Researchers at The Scripps Research Institute (TSRI) have discovered that a brain protein has a key role in controlling binge drinking in animal models. They found that deleting the gene for this protein in mice ramped up alcohol consumption and prevented the brain from signaling the rewarding properties of alcohol.
“Alcohol hits a lot of different targets in our brain, which makes disentangling the in vivo effects of alcohol quite complicated,” said biologist Candice Contet, Ph.D., senior author of the study. “Our study sheds light on the molecular mechanisms implicated in binge drinking.”
The TSRI paper (“GIRK3 gates activation of the mesolimbic dopaminergic pathway by ethanol”) is published in the Proceedings of the National Academy of Sciences.
The goal of the new study was to identify the role of a member of the “G protein-gated inwardly rectifying potassium channel” (GIRK) family in the behavioral and cellular responses to alcohol.
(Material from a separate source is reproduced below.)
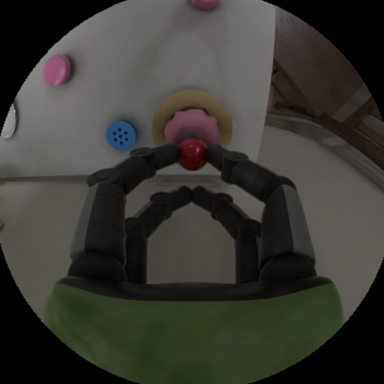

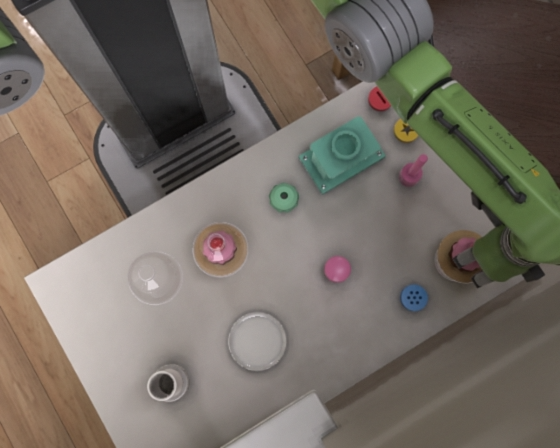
GIRK channels are distributed throughout the nervous system, where they decrease the excitability of neurons, making them less likely to fire. Studies in isolated cells have revealed that alcohol can directly activate GIRK channels; however, scientists did not know whether this action matters for the behavioral effects of alcohol.
In the new study, Dr. Contet and her colleagues decided to focus on the GIRK3 subunit, which had previously been shown to modulate the effects of other drugs, such as the “date rape drug” γ-hydroxybutyrate (GHB) and cocaine. The researchers investigated how GIRK3 influenced mouse behavior and neuronal function in the presence of alcohol. To do so, they compared “knockout” mice missing GIRK3 with normal mice.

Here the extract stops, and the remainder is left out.